Perplexity’s unique approach, combining LLMs with robust search capabilities, has resonated with users. The company launched its product on December 7, 2022 and has since seen exponential growth, going from 2,000–3,000 queries per day to over 3–4 million queries per day in just one year.
“It’s basically grown 1000X over a period of one year,” Arvind says. “Growth so far has been that somebody says ChatGPT doesn’t work for this particular thing, or like Bard sucks at this thing. And then like, people just tweet, oh, look at this perplexity thing. It just gets it.”
Of course, building a product as technically complex as Perplexity has not been without its challenges. Arvind describes the process as “orchestrating” various components, from the language model to the search algorithms, to deliver a seamless user experience. “That’s why this is a hard thing to build. That’s why this is not something where, oh, because you’re a startup, you’re going to lose. Because even for a big company, playing the orchestra is hard.”
Arvind’s approach to these challenges has been to relentlessly focus on execution and quality. “We are still a small team, around 30 people. When you have fewer people, you can only do fewer things. So therefore you spend a lot of time thinking about what to do. And once you’ve decided, you just do it.”

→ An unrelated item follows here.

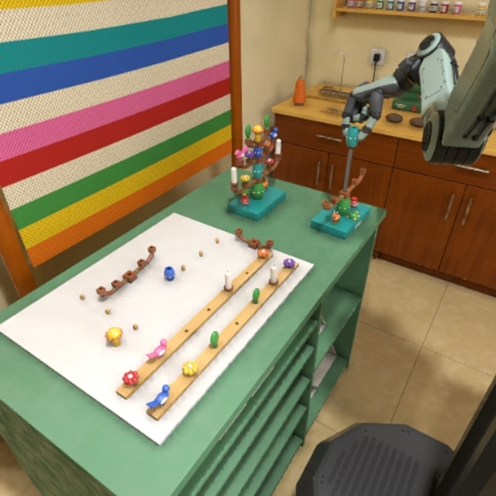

This focus on doing a few things exceptionally well is a key part of Arvind’s startup philosophy. “The best strategy for startups is to focus on very few things, like literally even one thing, because there’s not much time. As a startup, you’re supposed to move fast, and as a startup you have very few shots at failure.”

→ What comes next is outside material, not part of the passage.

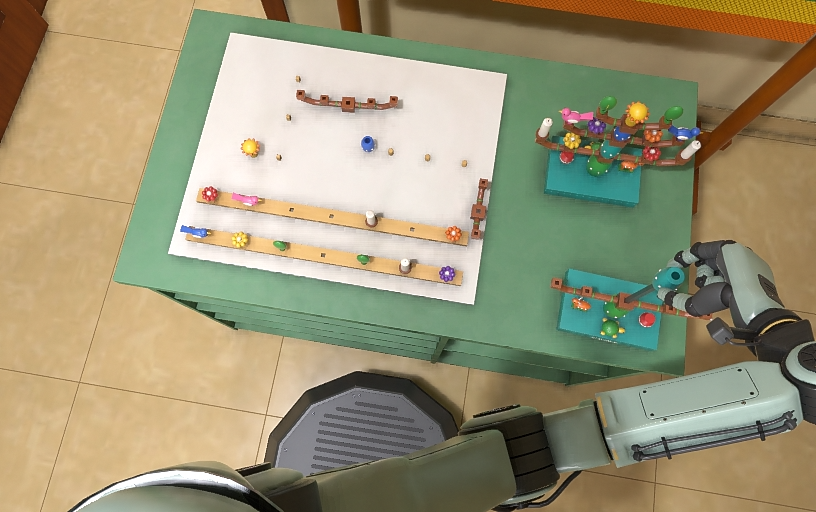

Arvind’s passion for Perplexity is palpable. He describes waking up earlier and going to bed later, driven by a constant desire to improve the product and serve the company’s mission. “When the day ends, I always feel like there’s more stuff I could have done, so that’s actually a privilege. I also feel stress, but the opposite wouldn’t make me feel any fulfillment, honestly.”
It’s this relentless drive, combined with Arvind’s technical expertise and strategic focus, that has propelled Perplexity to such remarkable success in such a short time. As the company continues to grow and evolve, it’s clear that Arvind and his team are just getting started in their quest to revolutionize how we find and consume information online.